Second, we see growing agentic ability, with systems increasingly able to carry out longer sequences of actions across tools and environments. Work by METR suggests that the length of tasks these systems can complete has been increasing at an exponential rate. This does not mean superintelligence is imminent, but it does point to a clear and measurable trend toward much more powerful systems.

Con

One path to skepticism is doubt about the technology itself. Recent systems are impressive, but it does not follow that they are on a direct path to AGI or superintelligence. Current models still show serious weaknesses, and many experts question whether the current LLM paradigm and today’s training methods will get us there.

More fundamentally, some question whether intelligence—understood as the ability to accomplish a wide range of real-world goals—is the kind of thing that can be rapidly scaled in isolation, as the AI “FOOM” narrative suggests. It is tempting to extrapolate from a few years of striking progress, but some circumspection is in order. AI has gone through hype cycles before, and there are reasons to be skeptical about explosive advances given technical, economic, and physical constraints.

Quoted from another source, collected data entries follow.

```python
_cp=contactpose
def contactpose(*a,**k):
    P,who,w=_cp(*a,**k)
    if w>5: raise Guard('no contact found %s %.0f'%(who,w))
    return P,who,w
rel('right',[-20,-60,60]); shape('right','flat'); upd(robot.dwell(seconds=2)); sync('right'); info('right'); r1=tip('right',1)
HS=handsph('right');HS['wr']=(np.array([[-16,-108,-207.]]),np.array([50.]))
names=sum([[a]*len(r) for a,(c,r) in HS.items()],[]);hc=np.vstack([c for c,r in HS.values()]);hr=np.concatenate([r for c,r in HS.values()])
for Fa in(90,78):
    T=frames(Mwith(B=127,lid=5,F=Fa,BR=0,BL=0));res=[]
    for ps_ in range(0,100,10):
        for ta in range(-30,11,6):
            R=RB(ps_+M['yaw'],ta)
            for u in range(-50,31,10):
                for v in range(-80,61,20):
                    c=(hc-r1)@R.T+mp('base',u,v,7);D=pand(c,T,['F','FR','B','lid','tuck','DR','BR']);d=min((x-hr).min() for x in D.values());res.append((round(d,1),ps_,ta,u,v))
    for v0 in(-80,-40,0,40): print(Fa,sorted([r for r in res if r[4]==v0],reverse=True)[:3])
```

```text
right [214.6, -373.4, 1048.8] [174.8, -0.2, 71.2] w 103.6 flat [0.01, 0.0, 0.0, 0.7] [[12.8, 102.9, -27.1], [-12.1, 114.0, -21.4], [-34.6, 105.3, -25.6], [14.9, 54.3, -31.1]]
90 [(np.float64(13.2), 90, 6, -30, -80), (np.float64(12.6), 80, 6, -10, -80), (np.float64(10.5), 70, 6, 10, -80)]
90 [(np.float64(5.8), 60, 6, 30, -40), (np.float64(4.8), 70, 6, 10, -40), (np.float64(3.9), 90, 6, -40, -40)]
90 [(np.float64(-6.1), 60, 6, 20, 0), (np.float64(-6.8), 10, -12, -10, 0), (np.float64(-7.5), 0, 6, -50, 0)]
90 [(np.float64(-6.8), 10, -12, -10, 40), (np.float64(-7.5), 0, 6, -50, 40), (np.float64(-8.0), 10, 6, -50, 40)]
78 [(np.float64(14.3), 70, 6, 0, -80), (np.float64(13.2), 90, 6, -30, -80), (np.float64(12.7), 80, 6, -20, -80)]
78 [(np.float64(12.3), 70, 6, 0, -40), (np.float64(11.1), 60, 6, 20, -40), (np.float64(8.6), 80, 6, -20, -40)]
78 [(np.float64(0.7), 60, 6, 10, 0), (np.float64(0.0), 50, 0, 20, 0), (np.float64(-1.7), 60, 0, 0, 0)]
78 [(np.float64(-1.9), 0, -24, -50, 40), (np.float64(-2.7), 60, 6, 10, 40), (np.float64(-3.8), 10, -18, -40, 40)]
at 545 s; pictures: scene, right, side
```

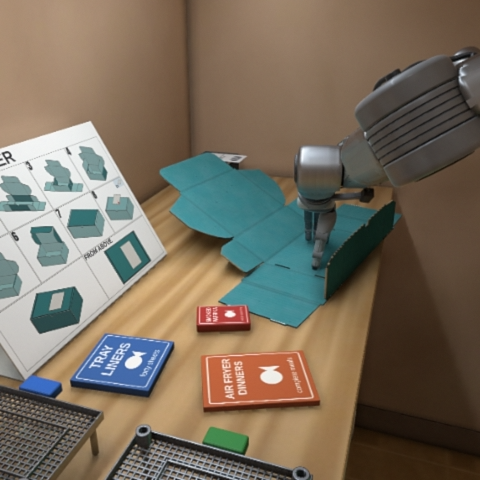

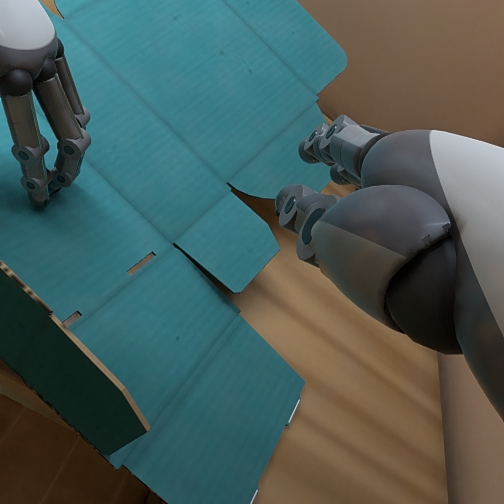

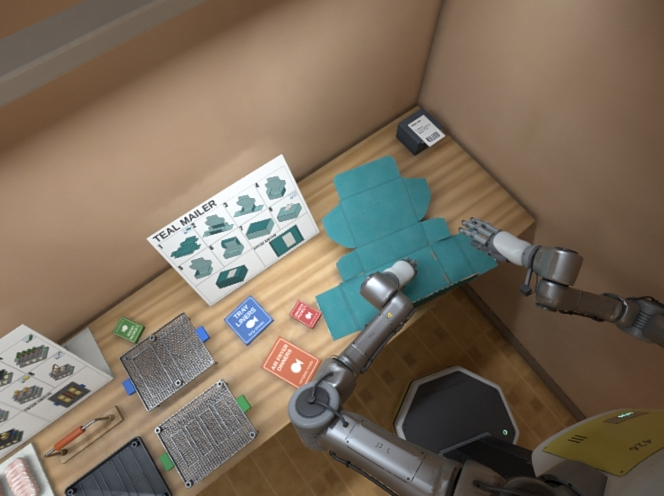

Additionally, some argue that AI is best understood as a “normal technology,” one that diffuses gradually through society. Historically, even highly transformative technologies like electricity and the internet took time to diffuse and impact the world. So far, we have seen widespread experimentation with AI, but limited evidence of economy-wide transformation. If this pattern holds, it suggests that AI’s impact may be slower and present more familiar risks. This would not necessarily imply that it’s wrong to work on AI, but the level of urgency would be less clear.

Shaping AI may also be relatively intractable. Technological development is often driven by deep economic and strategic pressures, and it is not clear that a small group of altruists can make a meaningful difference. With AI already the focus of intense attention, it may also not be particularly neglected, which could further reduce the marginal impact of additional effort compared to working on other neglected causes.

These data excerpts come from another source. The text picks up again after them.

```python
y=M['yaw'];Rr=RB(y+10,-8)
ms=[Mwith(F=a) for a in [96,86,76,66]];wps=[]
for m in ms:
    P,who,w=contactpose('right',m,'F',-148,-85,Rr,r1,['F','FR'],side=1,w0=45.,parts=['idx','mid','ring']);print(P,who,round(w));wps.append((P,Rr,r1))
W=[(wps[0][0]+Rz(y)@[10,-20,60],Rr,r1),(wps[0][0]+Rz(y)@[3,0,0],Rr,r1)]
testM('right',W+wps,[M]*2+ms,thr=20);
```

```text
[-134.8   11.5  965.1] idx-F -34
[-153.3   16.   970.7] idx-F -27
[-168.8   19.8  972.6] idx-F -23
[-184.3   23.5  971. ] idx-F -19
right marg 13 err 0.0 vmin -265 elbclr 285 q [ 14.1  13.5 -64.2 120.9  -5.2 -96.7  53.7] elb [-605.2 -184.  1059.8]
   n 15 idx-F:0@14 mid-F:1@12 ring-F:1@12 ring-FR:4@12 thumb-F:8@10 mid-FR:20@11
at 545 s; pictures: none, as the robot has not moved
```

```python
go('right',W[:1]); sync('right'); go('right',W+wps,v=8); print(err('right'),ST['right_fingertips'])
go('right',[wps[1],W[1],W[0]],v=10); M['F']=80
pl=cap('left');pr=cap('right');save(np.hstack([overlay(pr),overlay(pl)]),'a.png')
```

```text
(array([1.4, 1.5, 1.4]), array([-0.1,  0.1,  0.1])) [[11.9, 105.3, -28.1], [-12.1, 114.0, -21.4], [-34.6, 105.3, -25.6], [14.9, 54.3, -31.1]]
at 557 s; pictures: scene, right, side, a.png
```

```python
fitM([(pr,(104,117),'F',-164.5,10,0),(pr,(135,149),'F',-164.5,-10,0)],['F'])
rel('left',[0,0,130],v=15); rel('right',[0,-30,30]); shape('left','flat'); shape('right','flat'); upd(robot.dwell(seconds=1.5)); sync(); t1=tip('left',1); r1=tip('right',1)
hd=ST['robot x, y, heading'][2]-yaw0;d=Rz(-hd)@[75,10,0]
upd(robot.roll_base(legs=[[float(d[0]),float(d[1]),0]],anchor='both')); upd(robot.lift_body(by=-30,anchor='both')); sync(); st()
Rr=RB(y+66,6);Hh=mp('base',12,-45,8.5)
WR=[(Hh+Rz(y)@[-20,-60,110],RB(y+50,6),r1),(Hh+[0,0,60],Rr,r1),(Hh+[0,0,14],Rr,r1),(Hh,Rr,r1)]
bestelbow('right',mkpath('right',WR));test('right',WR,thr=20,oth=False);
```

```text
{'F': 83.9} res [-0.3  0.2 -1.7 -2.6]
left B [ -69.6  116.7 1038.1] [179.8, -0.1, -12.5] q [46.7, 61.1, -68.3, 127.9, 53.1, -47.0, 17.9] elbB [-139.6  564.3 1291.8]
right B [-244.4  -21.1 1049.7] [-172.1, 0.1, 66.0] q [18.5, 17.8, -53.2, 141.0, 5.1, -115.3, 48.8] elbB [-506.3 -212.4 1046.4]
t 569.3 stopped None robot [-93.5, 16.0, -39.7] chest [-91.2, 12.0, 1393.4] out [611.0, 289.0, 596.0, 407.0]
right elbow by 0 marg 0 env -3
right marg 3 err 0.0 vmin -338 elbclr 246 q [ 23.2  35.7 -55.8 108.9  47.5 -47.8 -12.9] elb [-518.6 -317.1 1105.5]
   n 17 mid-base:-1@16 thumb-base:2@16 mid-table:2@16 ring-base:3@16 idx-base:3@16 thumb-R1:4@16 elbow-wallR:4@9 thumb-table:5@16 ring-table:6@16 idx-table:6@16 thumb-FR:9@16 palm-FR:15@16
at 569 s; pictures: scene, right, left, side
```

Finally, even if one grants that AI could become extremely important, it remains unclear what we should actually do if we aim to reduce suffering. There is deep uncertainty about the future of AI, alongside core disagreements on everything from timelines and takeoff speeds to alignment difficulty and the overall risk landscape.

Governance proposals often sound promising, but they face real tradeoffs around feasibility, enforcement, and unintended consequences. Even advancing technical alignment is fraught, as it may increase risks of misuse or (somewhat paradoxicallyperverse instantiation. Slowing or “pausing” development is another popular idea, but it too raises difficult questions.

Conclusion

There are serious considerations on both sides. On one hand, AI could matter enormously for the long-run distribution of suffering; on the other, there is deep uncertainty about whether, when, and how those impacts will materialize, and whether AI outcomes are best influenced through direct or indirect means. Wherever one stands on these questions, there is a strong case for staying epistemically humble and continuing to learn from those we disagree with, rather than isolating into camps.

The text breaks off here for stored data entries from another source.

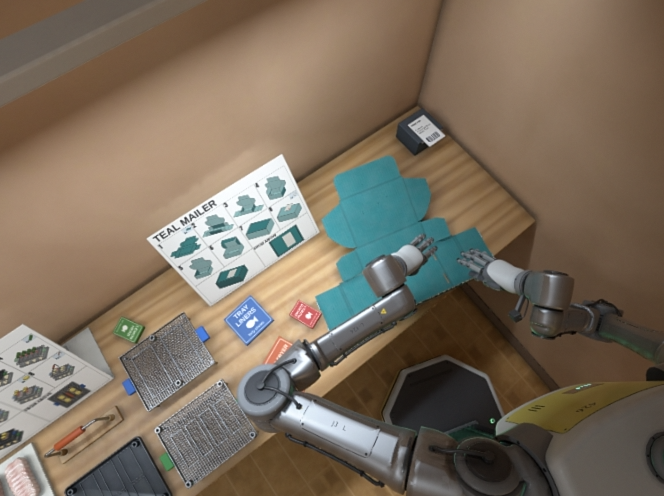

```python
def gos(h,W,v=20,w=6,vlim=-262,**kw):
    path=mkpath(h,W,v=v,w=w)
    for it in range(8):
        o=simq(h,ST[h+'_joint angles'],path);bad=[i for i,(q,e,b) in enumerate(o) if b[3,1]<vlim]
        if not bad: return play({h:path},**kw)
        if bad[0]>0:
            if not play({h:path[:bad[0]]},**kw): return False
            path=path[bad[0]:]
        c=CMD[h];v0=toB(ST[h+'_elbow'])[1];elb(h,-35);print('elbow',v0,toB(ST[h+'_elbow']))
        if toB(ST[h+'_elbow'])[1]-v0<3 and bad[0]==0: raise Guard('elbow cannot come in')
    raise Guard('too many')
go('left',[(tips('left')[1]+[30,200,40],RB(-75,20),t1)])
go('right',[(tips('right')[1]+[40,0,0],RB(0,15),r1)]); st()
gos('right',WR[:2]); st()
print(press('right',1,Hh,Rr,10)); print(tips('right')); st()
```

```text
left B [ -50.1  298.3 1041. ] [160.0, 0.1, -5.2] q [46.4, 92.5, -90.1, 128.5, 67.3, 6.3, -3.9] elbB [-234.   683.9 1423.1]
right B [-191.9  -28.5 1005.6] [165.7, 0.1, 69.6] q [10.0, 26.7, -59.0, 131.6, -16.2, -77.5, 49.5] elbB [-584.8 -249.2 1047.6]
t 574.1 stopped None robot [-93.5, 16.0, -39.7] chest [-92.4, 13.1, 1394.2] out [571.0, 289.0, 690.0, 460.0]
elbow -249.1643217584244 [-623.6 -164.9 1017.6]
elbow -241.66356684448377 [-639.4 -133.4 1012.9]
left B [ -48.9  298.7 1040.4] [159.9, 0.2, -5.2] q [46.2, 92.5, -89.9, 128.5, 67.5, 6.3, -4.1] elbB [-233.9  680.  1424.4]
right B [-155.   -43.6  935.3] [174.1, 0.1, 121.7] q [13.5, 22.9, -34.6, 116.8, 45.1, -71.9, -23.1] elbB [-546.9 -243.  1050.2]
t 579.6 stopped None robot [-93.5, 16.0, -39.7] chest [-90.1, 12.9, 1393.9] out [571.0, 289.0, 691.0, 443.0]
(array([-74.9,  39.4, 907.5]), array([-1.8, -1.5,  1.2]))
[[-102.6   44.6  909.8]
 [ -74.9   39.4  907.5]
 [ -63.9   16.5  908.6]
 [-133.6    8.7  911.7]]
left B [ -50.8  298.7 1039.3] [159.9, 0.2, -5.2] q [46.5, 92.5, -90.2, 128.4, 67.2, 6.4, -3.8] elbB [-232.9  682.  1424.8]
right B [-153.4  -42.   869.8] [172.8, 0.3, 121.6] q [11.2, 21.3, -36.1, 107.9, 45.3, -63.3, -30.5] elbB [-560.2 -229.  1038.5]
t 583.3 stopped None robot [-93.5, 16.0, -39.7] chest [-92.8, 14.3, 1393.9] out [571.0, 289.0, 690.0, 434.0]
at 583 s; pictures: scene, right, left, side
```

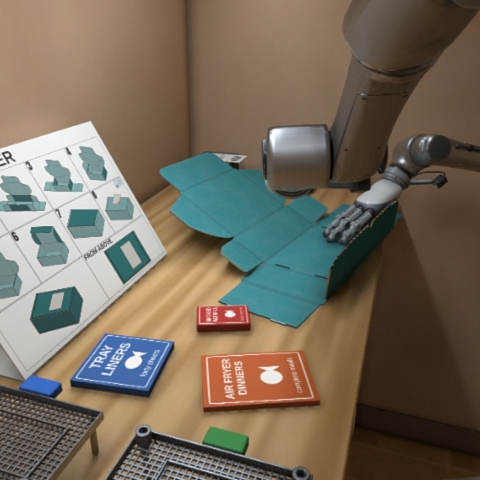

If we are not sold on one side, perhaps a reasonable middle ground is to take AI seriously and devote attention to it without letting it dominate all of our actions and thinking. Given uncertainty, it may make sense to favor more general work such as community- and field-building around suffering-focused AI governance, which may be robust to many different trajectories. It may also make sense to prioritize research, especially in highly neglected subareas like artificial suffering, cooperative AI, or worst case AI safety. That said, the pro side is right that things in AI are moving fast, so it seems valuable to be ready to act more directly if necessary.